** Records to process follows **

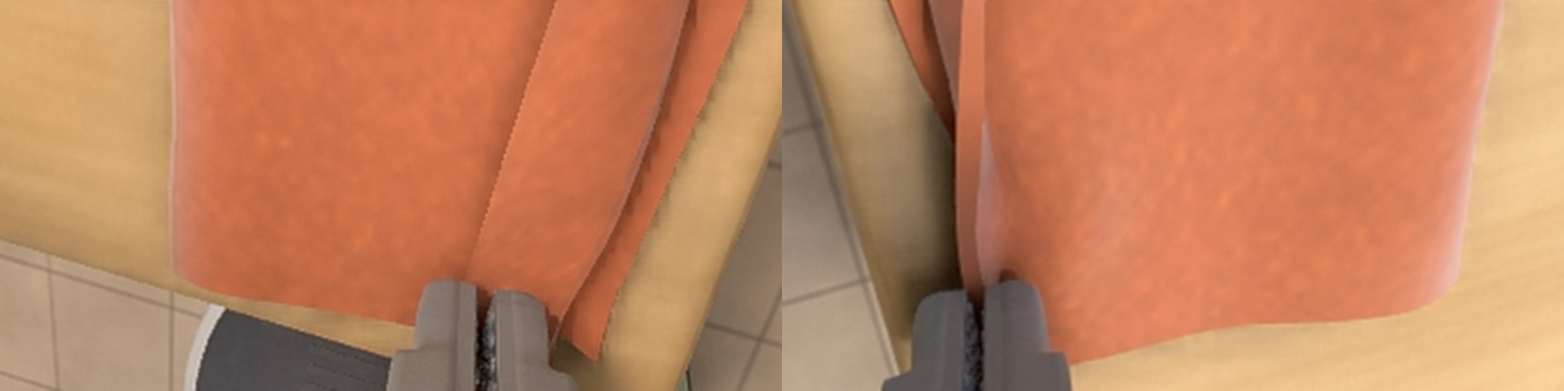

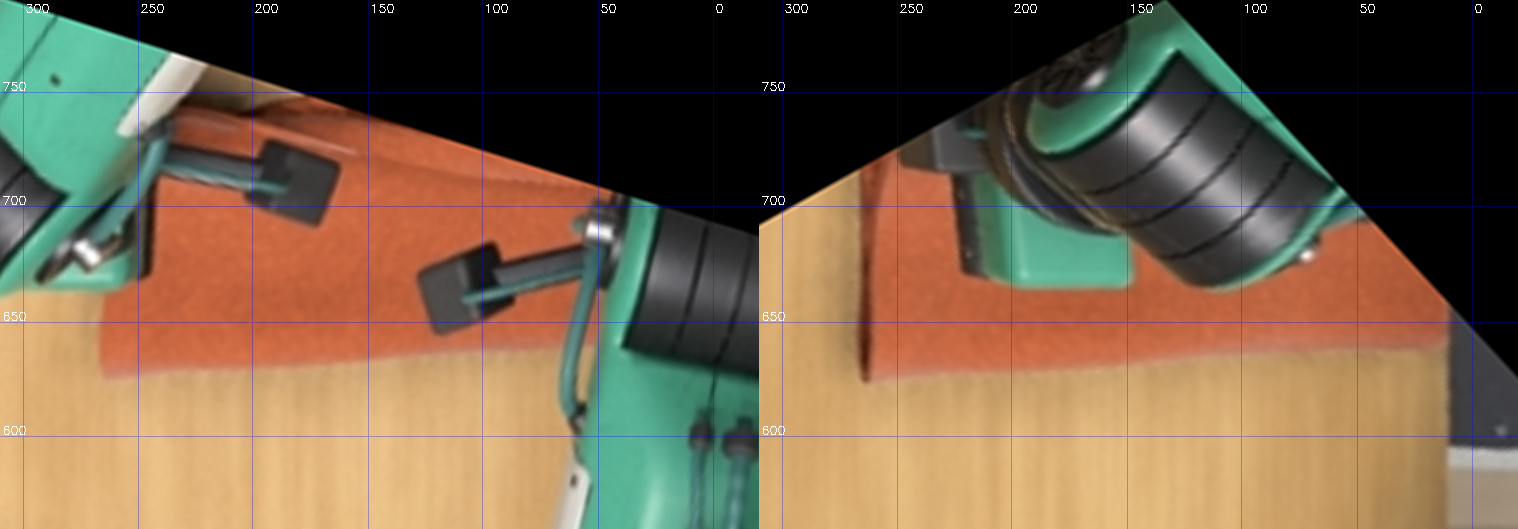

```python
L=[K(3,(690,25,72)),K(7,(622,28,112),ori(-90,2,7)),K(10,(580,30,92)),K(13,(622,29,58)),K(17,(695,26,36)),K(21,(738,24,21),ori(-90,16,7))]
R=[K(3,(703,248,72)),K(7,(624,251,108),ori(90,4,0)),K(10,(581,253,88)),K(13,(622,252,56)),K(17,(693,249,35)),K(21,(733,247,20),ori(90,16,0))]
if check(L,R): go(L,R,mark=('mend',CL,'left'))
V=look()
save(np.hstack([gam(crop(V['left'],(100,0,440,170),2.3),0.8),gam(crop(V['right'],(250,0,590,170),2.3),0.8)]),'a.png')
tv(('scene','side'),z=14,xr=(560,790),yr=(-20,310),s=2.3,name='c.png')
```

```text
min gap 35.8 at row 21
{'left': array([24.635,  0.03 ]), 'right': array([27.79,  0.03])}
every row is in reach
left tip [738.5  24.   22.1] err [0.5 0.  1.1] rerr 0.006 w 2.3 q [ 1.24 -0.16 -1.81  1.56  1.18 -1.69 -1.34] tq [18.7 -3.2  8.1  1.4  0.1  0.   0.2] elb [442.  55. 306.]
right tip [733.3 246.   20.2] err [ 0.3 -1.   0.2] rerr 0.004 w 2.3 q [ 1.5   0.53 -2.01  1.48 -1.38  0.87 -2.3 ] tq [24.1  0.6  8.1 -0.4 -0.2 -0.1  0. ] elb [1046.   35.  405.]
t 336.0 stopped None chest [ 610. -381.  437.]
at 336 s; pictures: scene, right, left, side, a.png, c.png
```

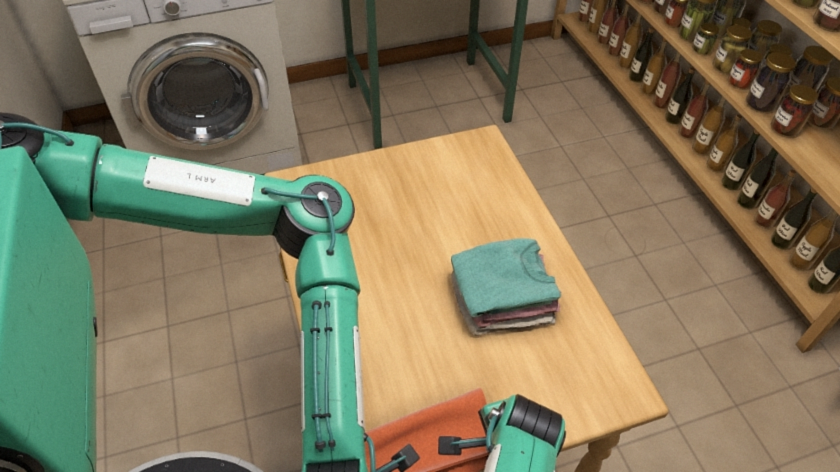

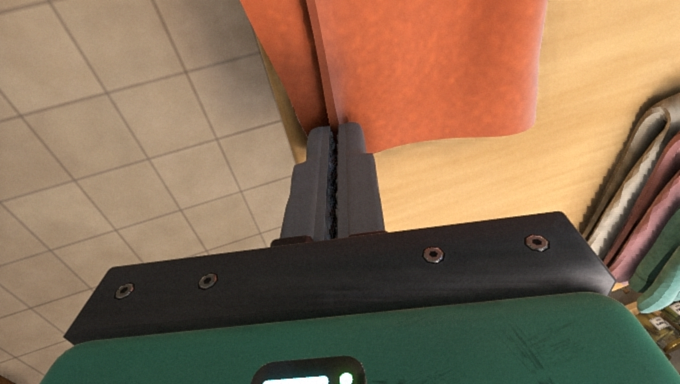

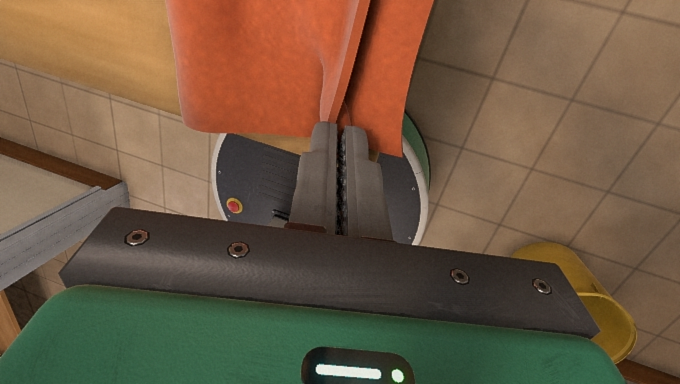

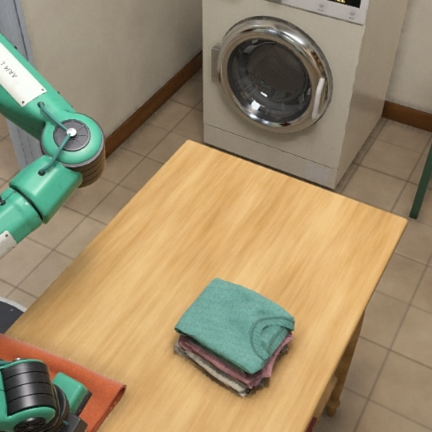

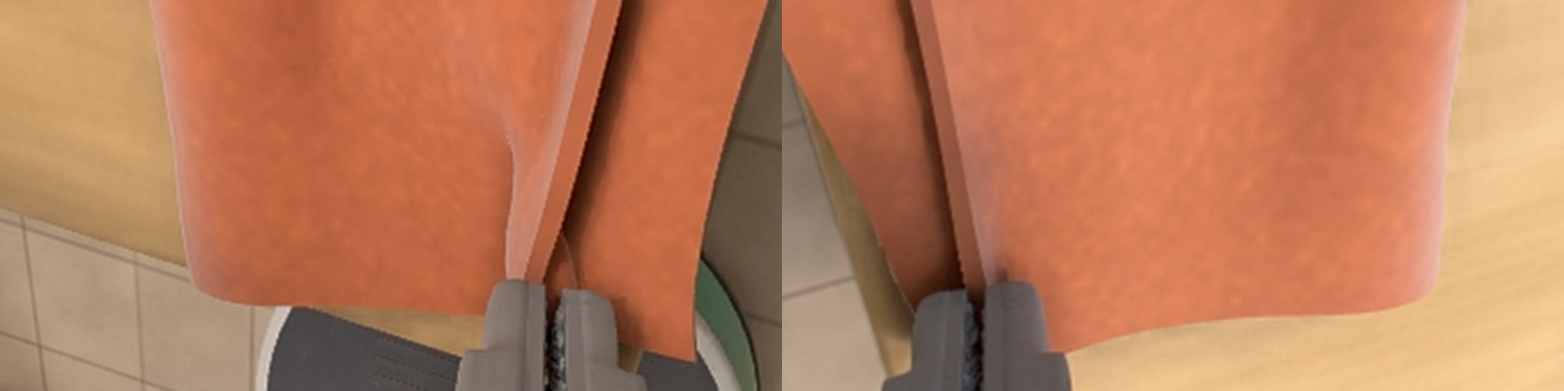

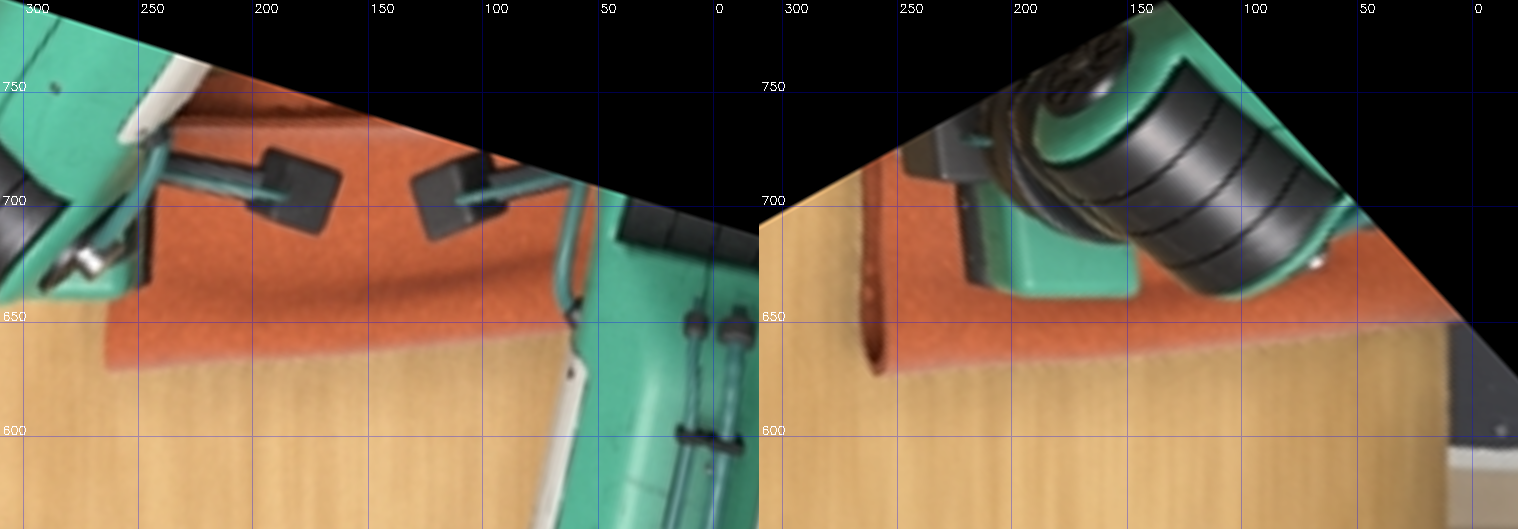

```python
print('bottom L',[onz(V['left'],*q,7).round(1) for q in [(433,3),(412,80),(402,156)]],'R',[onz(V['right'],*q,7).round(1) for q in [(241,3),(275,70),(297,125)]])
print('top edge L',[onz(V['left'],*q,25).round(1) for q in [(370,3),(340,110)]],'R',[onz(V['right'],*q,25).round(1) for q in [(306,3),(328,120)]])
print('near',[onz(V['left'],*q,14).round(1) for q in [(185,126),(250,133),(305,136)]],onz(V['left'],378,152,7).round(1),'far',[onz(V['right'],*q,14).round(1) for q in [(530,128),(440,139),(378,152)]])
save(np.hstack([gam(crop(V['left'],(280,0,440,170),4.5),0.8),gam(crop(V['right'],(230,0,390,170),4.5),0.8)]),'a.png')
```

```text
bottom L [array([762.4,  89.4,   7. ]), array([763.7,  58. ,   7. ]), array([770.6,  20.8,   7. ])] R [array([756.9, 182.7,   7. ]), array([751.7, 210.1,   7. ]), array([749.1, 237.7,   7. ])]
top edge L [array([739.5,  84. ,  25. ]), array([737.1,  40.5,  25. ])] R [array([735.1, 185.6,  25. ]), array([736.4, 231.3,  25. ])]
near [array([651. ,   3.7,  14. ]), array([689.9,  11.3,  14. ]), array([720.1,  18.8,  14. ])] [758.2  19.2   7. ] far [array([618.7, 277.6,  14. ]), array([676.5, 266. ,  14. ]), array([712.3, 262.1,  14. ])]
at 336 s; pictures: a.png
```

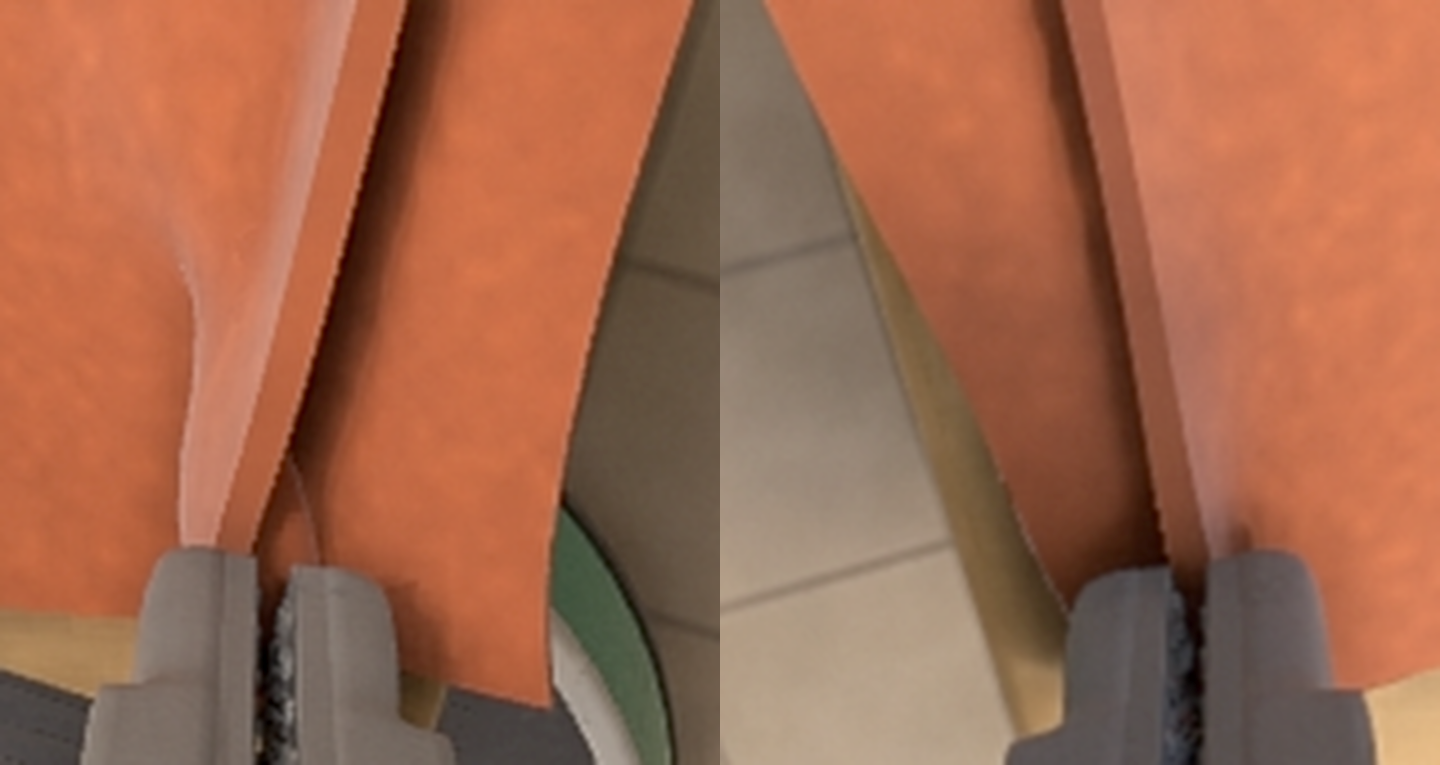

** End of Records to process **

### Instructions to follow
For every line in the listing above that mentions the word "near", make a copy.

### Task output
print('near',[onz(V['left'],*q,14).round(1) for q in [(185,126),(250,133),(305,136)]],onz(V['left'],378,152,7).round(1),'far',[onz(V['right'],*q,14).round(1) for q in [(530,128),(440,139),(378,152)]])
near [array([651. ,   3.7,  14. ]), array([689.9,  11.3,  14. ]), array([720.1,  18.8,  14. ])] [758.2  19.2   7. ] far [array([618.7, 277.6,  14. ]), array([676.5, 266. ,  14. ]), array([712.3, 262.1,  14. ])]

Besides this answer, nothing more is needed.